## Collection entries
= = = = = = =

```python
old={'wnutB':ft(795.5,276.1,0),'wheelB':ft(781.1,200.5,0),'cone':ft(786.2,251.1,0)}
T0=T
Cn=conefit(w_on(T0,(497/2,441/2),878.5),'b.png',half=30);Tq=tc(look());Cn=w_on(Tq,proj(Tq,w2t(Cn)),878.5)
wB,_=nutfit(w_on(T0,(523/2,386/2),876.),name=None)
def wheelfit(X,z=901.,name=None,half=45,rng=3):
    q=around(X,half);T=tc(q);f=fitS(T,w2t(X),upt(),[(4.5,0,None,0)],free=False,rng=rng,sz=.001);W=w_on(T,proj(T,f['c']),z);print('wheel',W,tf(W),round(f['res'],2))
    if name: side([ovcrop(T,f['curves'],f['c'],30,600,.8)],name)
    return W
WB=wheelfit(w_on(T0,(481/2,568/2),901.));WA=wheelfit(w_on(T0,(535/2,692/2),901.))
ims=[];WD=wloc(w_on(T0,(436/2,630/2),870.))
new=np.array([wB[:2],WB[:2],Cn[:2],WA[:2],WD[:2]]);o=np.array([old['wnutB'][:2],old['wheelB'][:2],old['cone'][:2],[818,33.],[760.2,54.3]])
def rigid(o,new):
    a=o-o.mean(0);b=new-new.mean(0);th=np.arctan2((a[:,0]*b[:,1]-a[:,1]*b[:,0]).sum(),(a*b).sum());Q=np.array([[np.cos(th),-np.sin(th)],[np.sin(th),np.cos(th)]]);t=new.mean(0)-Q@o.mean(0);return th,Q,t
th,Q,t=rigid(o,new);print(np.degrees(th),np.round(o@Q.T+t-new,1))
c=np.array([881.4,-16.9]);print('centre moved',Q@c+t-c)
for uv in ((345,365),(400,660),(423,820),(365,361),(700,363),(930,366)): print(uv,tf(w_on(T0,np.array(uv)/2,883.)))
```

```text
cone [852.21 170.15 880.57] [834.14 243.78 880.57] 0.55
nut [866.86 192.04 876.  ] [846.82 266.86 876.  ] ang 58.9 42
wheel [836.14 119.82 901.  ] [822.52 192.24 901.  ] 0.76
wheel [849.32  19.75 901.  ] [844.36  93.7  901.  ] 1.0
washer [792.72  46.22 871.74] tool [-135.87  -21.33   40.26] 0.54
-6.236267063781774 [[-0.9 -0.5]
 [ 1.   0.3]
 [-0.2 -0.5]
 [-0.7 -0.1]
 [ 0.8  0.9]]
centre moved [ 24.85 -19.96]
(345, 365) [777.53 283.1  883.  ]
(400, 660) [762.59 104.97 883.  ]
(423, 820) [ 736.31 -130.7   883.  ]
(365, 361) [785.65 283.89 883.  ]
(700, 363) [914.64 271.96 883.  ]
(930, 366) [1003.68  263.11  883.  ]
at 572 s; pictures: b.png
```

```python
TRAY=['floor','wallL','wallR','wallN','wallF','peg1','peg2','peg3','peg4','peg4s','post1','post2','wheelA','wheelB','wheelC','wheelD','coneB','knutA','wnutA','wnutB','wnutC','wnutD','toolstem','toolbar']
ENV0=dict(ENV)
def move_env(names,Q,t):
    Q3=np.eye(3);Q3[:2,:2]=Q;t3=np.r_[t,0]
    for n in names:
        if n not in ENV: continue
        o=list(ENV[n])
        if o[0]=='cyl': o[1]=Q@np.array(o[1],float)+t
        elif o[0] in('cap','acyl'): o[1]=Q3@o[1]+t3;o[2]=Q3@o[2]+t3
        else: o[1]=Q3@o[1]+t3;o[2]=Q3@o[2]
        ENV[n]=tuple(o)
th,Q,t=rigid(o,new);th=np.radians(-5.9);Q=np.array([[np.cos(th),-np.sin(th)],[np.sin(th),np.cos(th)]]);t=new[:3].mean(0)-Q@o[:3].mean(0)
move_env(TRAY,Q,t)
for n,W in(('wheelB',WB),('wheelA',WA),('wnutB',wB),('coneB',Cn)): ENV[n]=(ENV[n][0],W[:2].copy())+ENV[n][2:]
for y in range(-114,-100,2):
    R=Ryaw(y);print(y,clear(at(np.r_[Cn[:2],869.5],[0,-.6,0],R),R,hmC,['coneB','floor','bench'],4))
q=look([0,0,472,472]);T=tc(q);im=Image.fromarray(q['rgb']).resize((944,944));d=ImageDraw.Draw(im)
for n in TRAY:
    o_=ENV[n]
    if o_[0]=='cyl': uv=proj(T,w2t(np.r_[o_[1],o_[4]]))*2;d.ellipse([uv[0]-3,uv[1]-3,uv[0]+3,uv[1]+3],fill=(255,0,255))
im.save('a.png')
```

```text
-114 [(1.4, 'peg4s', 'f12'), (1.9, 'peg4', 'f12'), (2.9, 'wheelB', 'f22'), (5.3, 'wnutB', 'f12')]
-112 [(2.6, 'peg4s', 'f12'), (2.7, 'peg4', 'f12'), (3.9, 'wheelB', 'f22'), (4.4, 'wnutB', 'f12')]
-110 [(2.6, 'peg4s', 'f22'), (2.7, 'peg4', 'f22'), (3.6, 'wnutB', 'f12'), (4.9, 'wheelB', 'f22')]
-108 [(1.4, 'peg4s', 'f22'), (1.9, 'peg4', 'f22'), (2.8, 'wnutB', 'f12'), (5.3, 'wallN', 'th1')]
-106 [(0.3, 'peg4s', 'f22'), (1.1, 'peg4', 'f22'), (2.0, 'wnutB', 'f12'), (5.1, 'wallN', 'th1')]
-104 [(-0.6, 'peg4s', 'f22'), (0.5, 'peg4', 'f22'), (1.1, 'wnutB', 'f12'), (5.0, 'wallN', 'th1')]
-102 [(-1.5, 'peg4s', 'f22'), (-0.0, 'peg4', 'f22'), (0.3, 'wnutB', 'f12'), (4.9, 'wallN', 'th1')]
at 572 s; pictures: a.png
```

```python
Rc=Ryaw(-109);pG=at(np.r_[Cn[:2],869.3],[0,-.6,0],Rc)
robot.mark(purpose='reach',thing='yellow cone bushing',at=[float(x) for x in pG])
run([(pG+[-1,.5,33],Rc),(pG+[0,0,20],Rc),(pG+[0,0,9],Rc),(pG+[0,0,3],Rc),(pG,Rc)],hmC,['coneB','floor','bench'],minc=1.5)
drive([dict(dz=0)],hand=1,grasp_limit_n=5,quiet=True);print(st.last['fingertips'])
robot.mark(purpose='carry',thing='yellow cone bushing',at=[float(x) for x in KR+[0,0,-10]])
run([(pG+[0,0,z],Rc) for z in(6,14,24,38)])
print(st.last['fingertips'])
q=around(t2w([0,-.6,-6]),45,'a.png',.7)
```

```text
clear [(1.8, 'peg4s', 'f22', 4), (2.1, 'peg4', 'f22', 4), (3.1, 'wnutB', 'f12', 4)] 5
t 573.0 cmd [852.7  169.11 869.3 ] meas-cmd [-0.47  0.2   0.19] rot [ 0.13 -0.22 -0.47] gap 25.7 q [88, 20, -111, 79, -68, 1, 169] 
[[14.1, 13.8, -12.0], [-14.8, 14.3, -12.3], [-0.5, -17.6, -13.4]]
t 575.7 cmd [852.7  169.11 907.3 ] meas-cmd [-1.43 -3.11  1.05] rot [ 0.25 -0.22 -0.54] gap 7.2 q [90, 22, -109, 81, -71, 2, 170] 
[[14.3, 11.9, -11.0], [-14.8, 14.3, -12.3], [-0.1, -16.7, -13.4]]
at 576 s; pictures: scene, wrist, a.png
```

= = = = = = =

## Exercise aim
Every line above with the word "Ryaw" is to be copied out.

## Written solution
    R=Ryaw(y);print(y,clear(at(np.r_[Cn[:2],869.5],[0,-.6,0],R),R,hmC,['coneB','floor','bench'],4))
Rc=Ryaw(-109);pG=at(np.r_[Cn[:2],869.3],[0,-.6,0],Rc)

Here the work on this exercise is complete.